Al cabo de cinco siglos de negocio de toda la
cristiandad, ha sido aniquilada una tercera parte de las selvas americanas,
está yerma mucha tierra que fue fértil y más de la mitad de la población come
salteado. Los indios, víctimas del más gigantesco despojo de la historia
universal, siguen sufriendo la usurpación de los últimos restos de sus
tierras, y siguen condenados a la negación de su identidad diferente.
Se les sigue prohibiendo vivir a su modo y manera, se les sigue negando el
derecho de ser. Al principio, el saqueo y el otrocidio fueron
ejecutados en nombre del Dios de los cielos. Ahora se cumplen en nombre del
dios del Progreso.
Sin embargo, en esa identidad prohibida y despreciada
fulguran todavía algunas claves de otra América posible. América, ciega de
racismo, no las ve.
El 12 de octubre de 1492, Cristóbal Colón escribió en su diario que él
quería llevarse algunos indios a España para que aprendan a hablar
("que deprendan fablar"). Cinco siglos después, el 12 de octubre de 1989, en
una corte de justicia de los Estados Unidos, un indio mixteco fue considerado
retardado mental ("mentally retarded") porque no hablaba correctamente
la lengua castellana. Ladislao Pastrana, mexicano de Oaxaca, bracero ilegal en
los campos de California, iba a ser encerrado de por vida en un asilo público.
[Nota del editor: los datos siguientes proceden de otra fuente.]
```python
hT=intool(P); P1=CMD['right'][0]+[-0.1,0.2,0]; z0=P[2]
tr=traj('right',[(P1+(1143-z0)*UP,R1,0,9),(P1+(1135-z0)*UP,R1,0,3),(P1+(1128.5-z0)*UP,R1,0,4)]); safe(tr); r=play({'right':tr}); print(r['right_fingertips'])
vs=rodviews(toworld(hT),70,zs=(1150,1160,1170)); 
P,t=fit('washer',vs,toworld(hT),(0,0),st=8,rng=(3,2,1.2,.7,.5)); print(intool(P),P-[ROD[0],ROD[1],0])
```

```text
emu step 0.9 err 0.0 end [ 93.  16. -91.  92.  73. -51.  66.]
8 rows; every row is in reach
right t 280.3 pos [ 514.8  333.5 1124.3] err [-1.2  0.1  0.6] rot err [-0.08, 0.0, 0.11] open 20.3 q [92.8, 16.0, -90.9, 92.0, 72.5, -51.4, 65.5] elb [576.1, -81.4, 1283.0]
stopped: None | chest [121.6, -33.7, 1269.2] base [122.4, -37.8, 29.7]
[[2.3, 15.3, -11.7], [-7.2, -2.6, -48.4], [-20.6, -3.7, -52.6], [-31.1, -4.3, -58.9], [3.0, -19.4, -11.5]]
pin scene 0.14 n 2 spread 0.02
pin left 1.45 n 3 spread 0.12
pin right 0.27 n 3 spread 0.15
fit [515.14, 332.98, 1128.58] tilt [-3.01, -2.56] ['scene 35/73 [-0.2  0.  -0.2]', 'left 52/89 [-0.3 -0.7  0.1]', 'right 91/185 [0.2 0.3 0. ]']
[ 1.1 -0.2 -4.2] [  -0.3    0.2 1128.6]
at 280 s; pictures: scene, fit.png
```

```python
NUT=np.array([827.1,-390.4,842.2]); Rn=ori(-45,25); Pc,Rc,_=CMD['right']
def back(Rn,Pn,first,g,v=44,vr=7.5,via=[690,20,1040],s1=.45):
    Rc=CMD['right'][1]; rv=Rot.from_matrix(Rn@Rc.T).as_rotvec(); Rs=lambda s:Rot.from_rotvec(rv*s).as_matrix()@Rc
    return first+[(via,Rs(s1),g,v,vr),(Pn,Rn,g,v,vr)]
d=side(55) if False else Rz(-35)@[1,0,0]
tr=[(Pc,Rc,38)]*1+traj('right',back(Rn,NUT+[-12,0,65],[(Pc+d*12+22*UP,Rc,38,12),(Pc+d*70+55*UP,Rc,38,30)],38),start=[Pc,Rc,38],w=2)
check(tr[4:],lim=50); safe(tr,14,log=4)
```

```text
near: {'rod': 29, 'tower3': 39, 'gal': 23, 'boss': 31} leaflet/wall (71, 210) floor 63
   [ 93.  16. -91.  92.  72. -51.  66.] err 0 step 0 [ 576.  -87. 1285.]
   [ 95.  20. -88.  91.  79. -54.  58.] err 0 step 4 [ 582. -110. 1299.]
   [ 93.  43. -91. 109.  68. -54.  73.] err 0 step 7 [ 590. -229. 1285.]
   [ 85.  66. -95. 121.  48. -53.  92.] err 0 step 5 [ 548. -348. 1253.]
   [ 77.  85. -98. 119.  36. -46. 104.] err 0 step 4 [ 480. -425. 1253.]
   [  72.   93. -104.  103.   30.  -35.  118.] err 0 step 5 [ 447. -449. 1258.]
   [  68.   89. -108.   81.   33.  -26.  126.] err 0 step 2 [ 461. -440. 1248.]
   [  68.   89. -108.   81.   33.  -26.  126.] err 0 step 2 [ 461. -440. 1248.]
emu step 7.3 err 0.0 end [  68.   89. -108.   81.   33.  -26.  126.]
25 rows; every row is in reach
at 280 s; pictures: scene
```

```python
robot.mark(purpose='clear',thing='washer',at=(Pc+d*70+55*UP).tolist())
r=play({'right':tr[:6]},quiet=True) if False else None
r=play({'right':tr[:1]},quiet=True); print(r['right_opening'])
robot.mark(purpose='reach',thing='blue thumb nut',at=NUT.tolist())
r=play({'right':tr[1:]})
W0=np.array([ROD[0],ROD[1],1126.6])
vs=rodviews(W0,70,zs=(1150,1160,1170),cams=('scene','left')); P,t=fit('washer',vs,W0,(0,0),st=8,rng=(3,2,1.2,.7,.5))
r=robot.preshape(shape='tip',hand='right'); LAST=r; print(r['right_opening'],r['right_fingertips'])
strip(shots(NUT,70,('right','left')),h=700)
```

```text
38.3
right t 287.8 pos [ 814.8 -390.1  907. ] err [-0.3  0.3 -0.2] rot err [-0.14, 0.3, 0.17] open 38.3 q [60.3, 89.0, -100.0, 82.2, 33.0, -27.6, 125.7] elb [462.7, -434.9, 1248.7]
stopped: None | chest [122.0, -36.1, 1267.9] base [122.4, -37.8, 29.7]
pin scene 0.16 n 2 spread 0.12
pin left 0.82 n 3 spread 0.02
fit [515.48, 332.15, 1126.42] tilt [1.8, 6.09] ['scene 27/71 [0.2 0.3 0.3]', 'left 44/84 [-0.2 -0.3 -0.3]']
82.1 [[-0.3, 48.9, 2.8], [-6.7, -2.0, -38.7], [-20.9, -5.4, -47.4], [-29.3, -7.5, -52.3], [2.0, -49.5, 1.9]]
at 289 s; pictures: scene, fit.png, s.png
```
Pastrana no se entendía con la intérprete española y el psicólogo diagnosticó
un claro déficit intelectual. Finalmente, los antropólogos aclararon la
situación: Pastrana se expresaba perfectamente en su lengua, la lengua
mixteca, que hablan los indios herederos de una alta cultura que tiene más de
dos mil años de antigüedad.
El Paraguay habla guaraní. Un caso único en la historia universal: la
lengua de los indios, lengua de los vencidos, es el idioma nacional unánime. Y
sin embargo, la mayoría de los paraguayos opina, según las encuestas, que
quienes no entienden español son como animales.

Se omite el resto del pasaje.